Mais avec Corneille, le badinage devient davantage qu’une occupation de jeunes gens désœuvrés ou un prétexte à créer des situations comiques. L’auteur s’en sert pour élever le mensonge à son plus haut degré d’habileté. En voulant séduire, Dorante est contraint de mentir. Pour se défendre, les deux jeunes filles sont aussi contraintes de ruser. Corneille a donc voulu montrer qu’il fallait avoir du talent pour parvenir à une telle maîtrise de la tromperie : mémoire, capacité d’improvisation, éloquence, etc. Certes, il reconnaît dans l’épître de La Suite du menteur que le mensonge est un défaut : « Il est certain que les actions de Dorante ne sont pas bonnes moralement, n’étant que fourbes et menteries […] ». Mais sa pièce trahit sa pensée profonde, à savoir que Le Menteur de haut niveau fait preuve d’une intelligence remarquable.

Conclusion :

En écrivant une pièce qui a pour titre Le Menteur, Corneille a-t-il réellement signé une pièce qui parle du mensonge ? Rien n’est moins sûr. En effet, qu’est-ce donc que le théâtre si ce n’est l’art du mensonge lui-même ? Analyser la pièce revient à dire que Dorante, Clarice, Lucrèce, Cliton ou Isabelle avancent masqués, parce qu’il est difficile de savoir quand ils disent la vérité. Mais sur scène, avec leurs costumes et leur maquillage, leurs mots qui sont ceux d’un autre, les comédiens n’avancent-ils pas toujours masqués ? Par ailleurs, en ne condamnant pas fermement le mensonge, Corneille sous-entend probablement que ce sont nos codes sociaux qui nous conduisent à mentir, et que la parole du menteur est en fait révélatrice d’une vérité seconde. Si c’est le cas, alors c’est la même chose pour le théâtre, car derrière le jeu des comédiens se dégage le sens plurivoque de la pièce. Trouver le vrai dans le faux, comme le fait toute forme d’art, voilà probablement ce que Corneille a cherché à faire.
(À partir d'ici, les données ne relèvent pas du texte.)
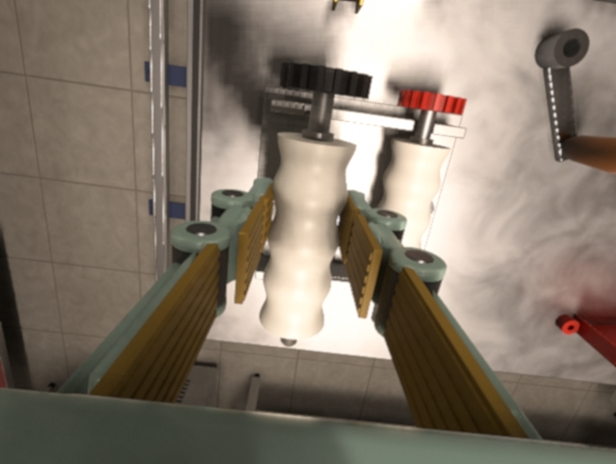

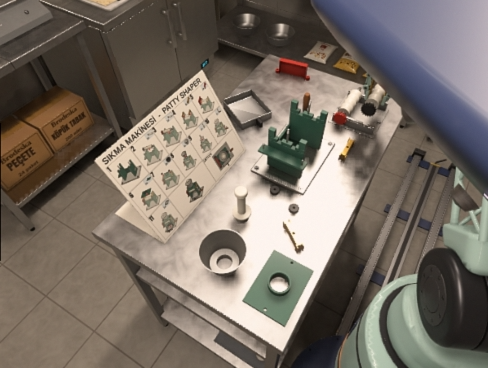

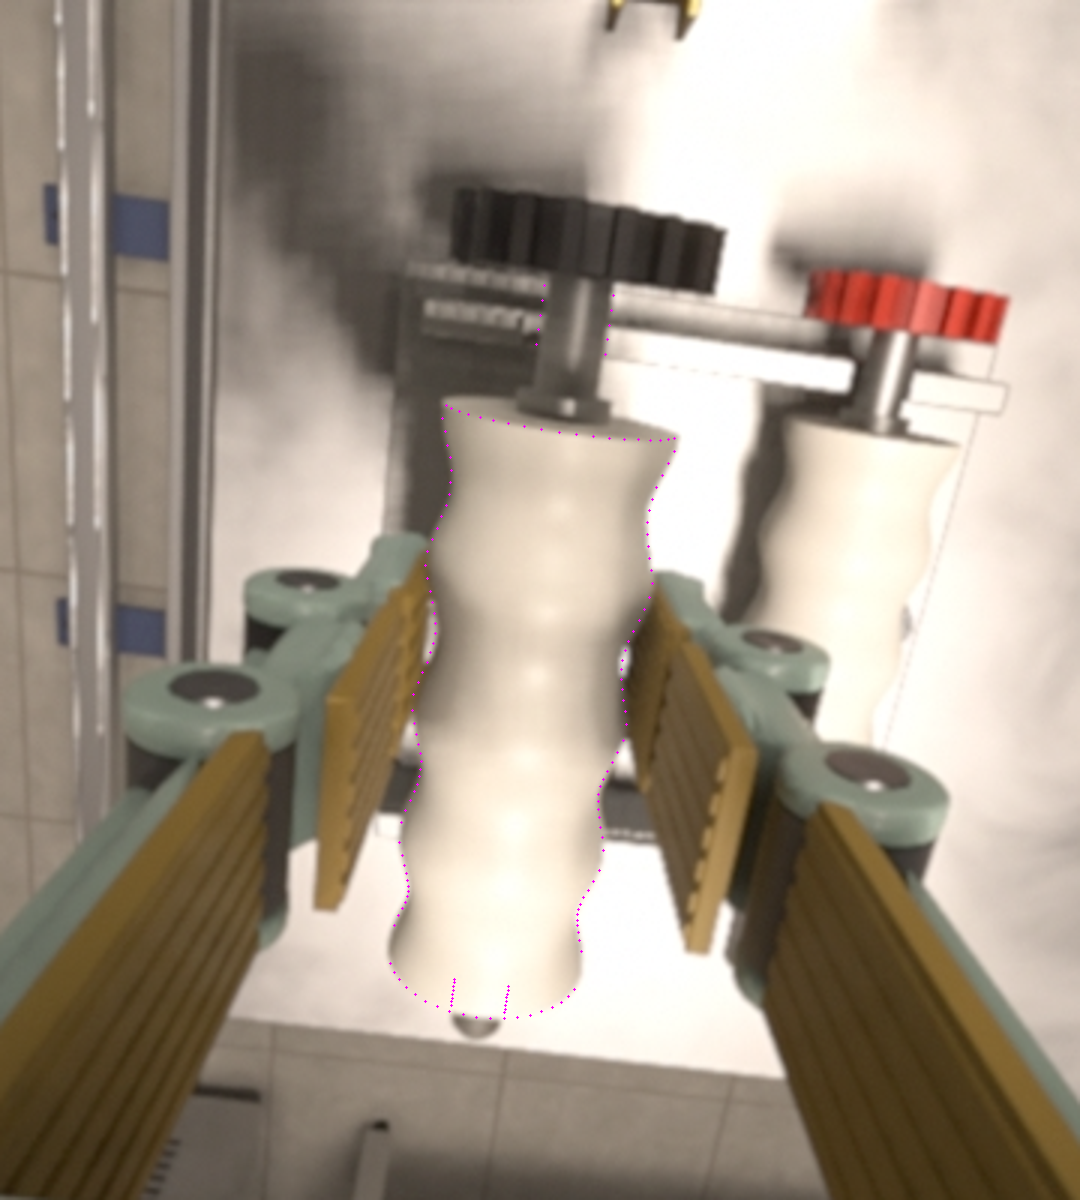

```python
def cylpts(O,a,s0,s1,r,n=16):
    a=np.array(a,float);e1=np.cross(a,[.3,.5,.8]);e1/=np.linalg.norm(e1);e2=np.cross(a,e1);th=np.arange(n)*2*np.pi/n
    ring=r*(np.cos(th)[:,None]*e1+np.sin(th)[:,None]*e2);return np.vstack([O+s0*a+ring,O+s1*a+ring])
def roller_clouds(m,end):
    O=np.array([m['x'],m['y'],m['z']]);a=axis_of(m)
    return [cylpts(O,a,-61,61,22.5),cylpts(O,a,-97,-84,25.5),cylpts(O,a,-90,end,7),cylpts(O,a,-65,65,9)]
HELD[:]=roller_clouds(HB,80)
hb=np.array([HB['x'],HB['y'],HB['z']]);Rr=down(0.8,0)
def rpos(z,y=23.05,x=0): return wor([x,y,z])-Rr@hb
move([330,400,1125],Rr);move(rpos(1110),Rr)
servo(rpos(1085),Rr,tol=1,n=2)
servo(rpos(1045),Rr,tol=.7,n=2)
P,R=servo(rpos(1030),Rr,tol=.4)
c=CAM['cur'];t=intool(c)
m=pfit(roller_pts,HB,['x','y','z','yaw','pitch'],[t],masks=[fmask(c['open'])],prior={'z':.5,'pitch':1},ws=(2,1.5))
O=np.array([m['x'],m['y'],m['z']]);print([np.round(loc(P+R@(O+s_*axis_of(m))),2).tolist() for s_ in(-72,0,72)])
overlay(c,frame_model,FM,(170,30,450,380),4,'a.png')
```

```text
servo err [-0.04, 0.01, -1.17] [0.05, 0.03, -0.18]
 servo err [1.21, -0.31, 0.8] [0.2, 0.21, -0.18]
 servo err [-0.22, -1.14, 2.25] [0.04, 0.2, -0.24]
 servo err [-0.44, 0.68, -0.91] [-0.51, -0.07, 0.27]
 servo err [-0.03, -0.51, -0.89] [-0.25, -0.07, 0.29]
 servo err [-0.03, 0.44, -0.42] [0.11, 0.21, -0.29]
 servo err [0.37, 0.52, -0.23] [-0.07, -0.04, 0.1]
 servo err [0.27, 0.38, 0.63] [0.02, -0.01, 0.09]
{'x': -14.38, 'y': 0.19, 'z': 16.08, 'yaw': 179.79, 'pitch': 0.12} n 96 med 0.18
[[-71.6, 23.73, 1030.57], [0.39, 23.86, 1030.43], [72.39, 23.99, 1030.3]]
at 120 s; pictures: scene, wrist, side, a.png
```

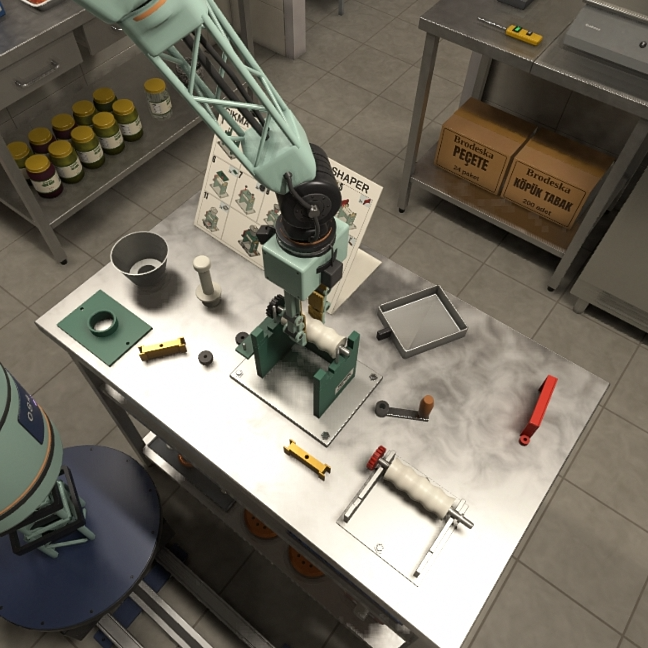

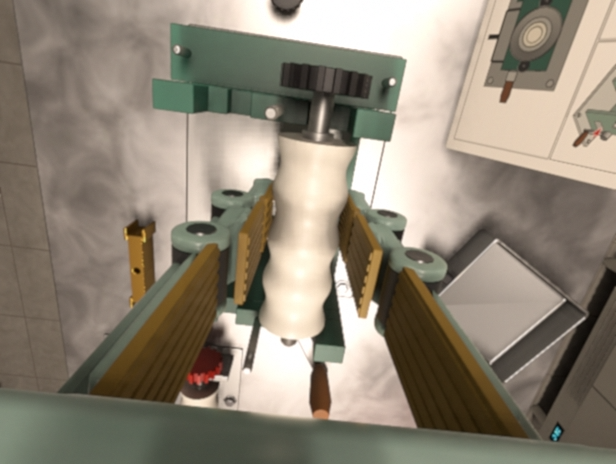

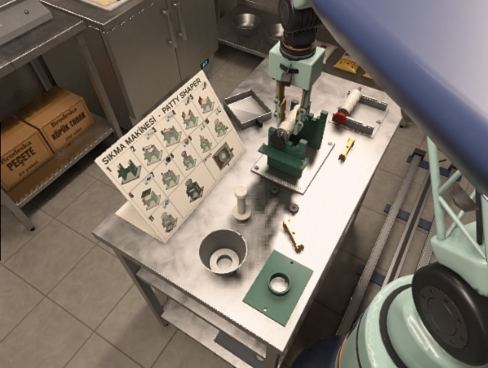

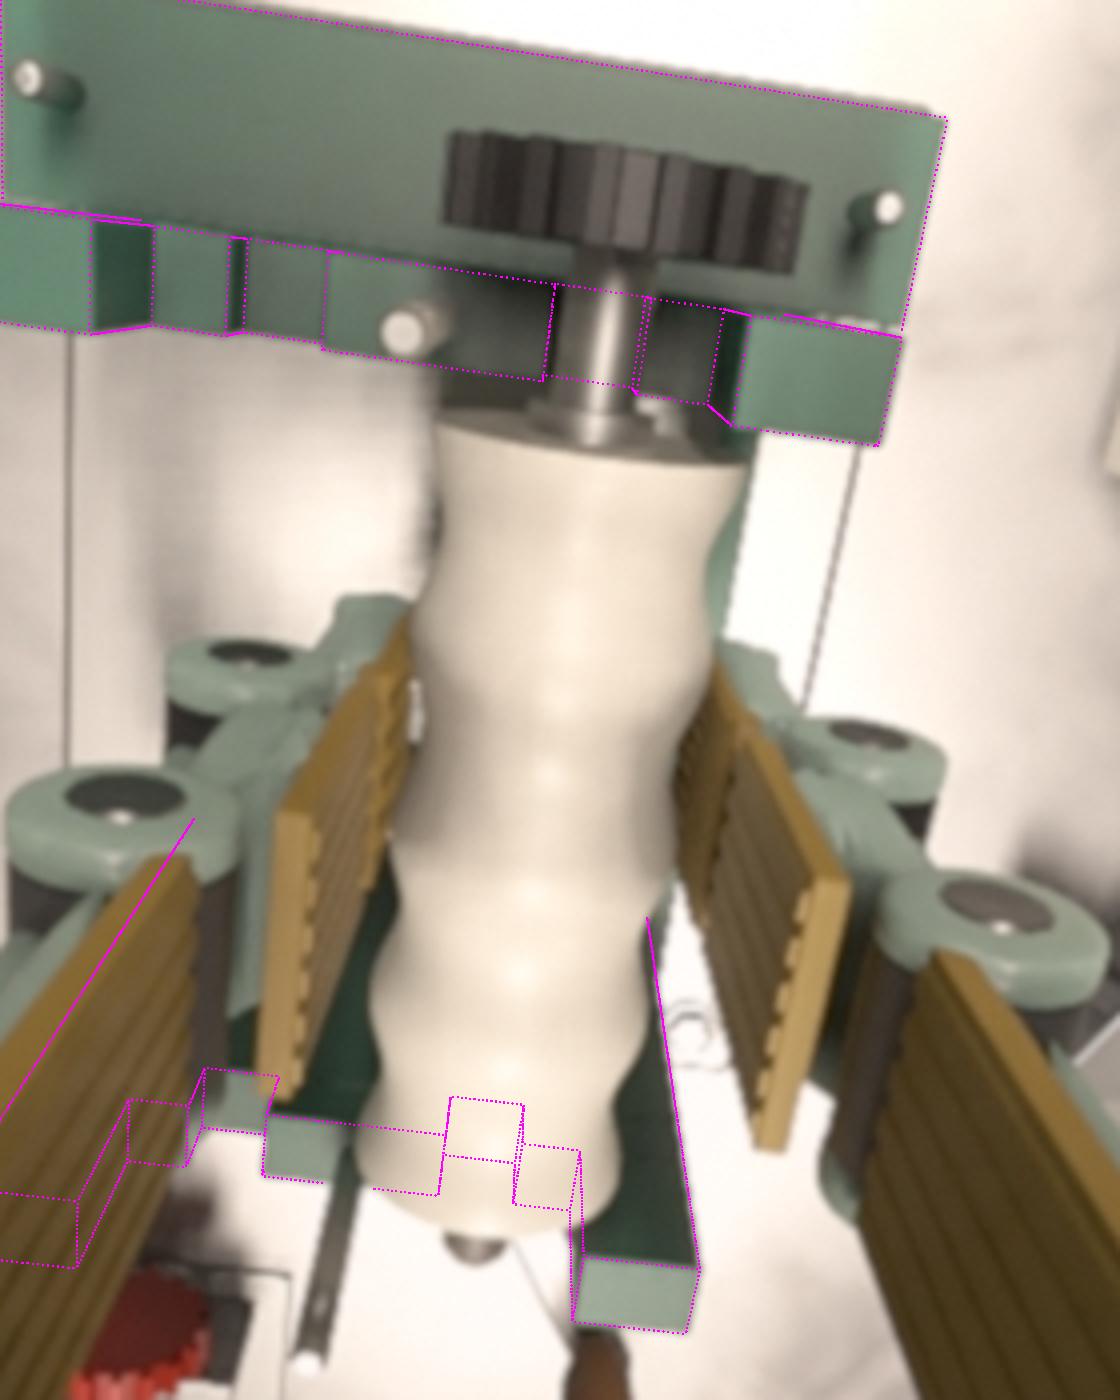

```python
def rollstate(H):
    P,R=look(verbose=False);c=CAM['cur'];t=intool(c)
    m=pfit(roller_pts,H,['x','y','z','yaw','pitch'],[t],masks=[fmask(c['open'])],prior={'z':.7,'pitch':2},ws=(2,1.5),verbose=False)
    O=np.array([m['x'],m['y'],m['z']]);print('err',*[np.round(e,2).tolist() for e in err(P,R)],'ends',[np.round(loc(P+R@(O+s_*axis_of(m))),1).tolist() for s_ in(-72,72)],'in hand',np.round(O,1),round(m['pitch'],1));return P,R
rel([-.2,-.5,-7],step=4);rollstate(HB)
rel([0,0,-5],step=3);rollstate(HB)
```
Il est difficile d’en vouloir à Dorante de mentir autant. Après tout, ce n’est qu’un jeune étudiant qui débarque à Paris et qui doit se débattre dans un monde dominé par les apparences. Il est bien normal de chercher à briller, à se faire remarquer, pour trouver sa place. Un lycéen d’aujourd’hui, habitué à utiliser les réseaux sociaux, et donc à travestir la réalité, est confronté également à une réalité difficile et à un univers des apparences qu’il faut apprendre à dompter. De la jeunesse de Dorante que Corneille a figé pour l’éternité dans le théâtre, il faut peut-être retenir qu’il est nécessaire de ne pas s’enfermer dans son premier mensonge, car, lorsqu’on est allé trop loin, il n’est pas facile de garder la face.